Ruth responds differently. She could have gone back to her Moabite gods and her Moabite family in her own homeland to start over. But she makes a decision based on love and commitment—to Naomi and to God. She will go wherever she needs to go, live wherever she needs to live among the people she now considers her own, whether they accept her or not. She will commit her life to a new path, based on her trust in God. This woman, whose foreignness will continually be noted by those around her, responds with more faith than the one whose faith came to her as an inheritance.
How we respond to a crisis can reveal who we really are, and what our deepest values are. The way we understand God’s working in our lives may be tested—not in the sense of seeing whether our faith is right or wrong or weak or strong, but as the true content of precious metal is discovered by testing. I’m always moved by those who endure great pain in their lives but continue to trust in God’s love. I am awed by those who weren’t certain about the depth of their faith until they found that it was the one thing they could cling to. Many of you are among them.

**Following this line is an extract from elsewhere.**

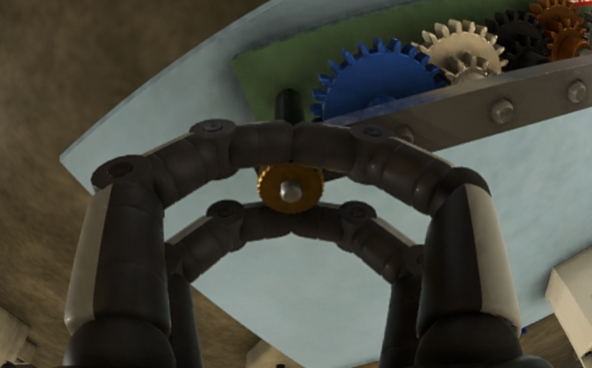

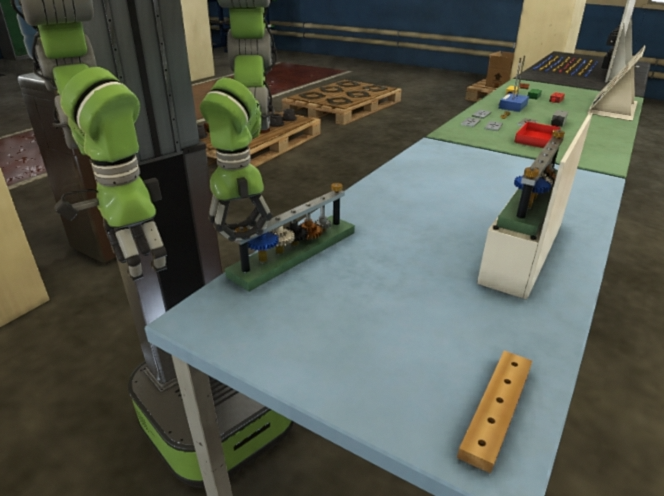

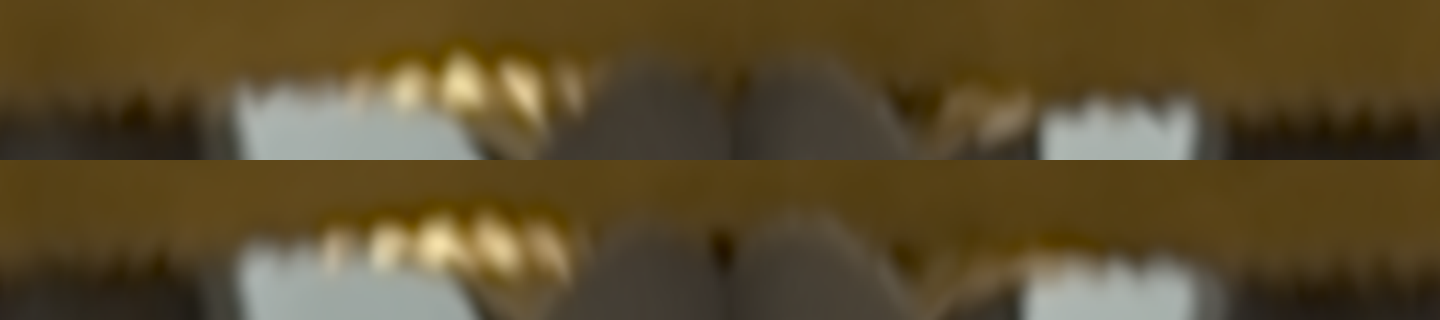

But, many of us are also like Naomi. What we thought was a rock-solid faith begins to teeter under the weight of grief or stress. We find ourselves crying with the bitterness of Naomi and the anguish of Jesus, “My God, my God, why have you forsaken me? Why are you so far from helping me, from the words of my groaning?” “Call me Mara,” we may feel like saying to those who witness our suffering.

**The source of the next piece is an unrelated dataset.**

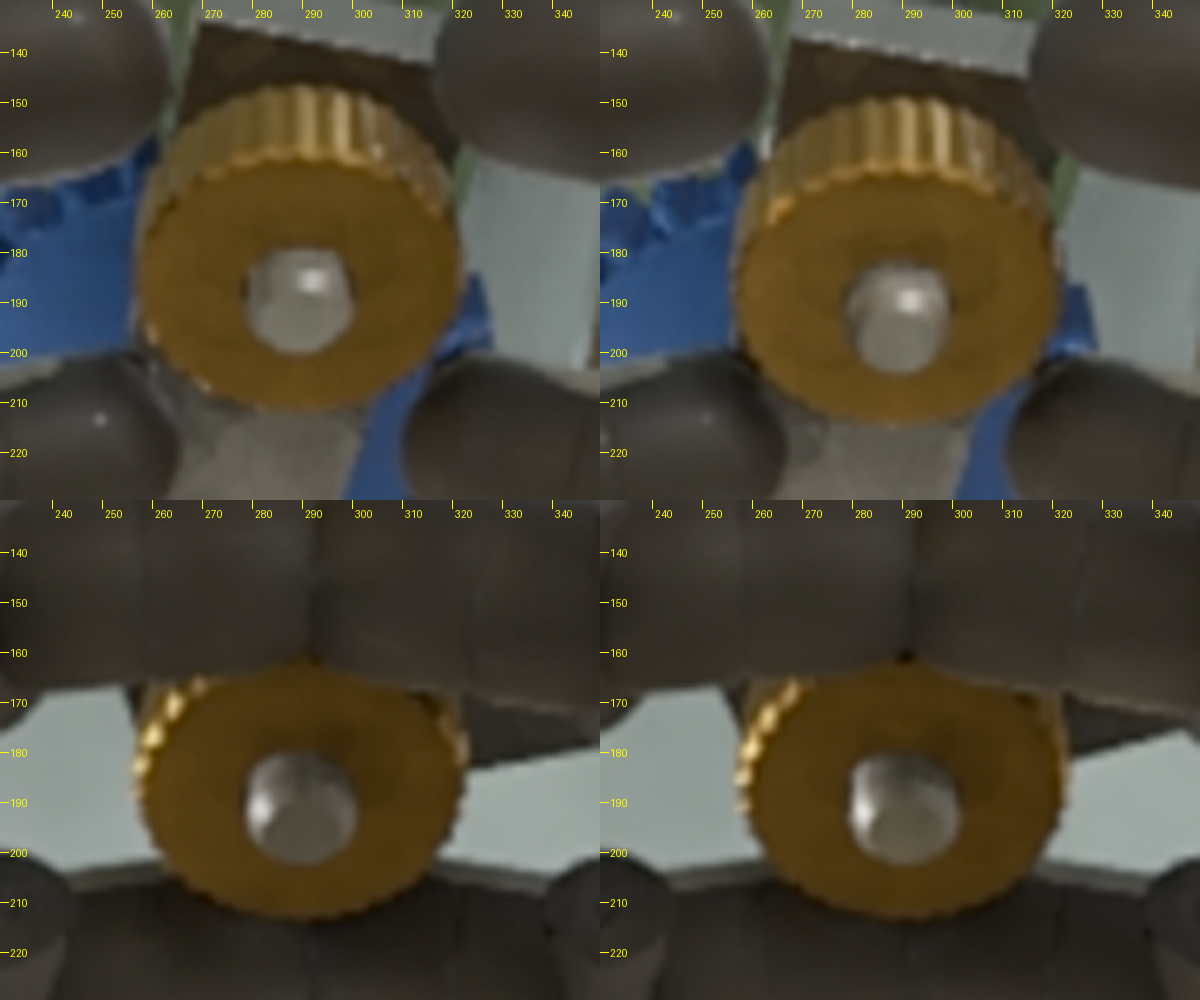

But the good news is that we aren’t defined by how we react to any one set of circumstances. Thanks be to God if we can respond as Ruth did, and thanks be to God if we continue to grow in our faith. But, if we react as Naomi did, know this: God is waiting for us to work our way back. God’s grace is ever-present. Jesus’ arms are always open wide. It is about people like Naomi, whose faith is challenged to its breaking point, that John Wesley says, “We set before these an open door of hope.” The opportunity to reverse course is never closed to us.
We’ve all been in situations that we had high hopes for but which ended in disappointment. We’ve all had misgivings about situations that ended in rejoicing. Sometimes our responses, or those of people around us, to either success or disaster, surprise us. We may find that we aren’t the people we thought we were, or that our faith is not what we thought it was—for better or worse. The book of Ruth is about people just like us, who encounter life as we do—life that is often the reverse of what we expect. In them and their story, we see ourselves. In their story and ours we can find the one thing we know will never change—God’s steadfast presence and love. Whether life is bitter or sweet, God is with us, and God is for us. Amen.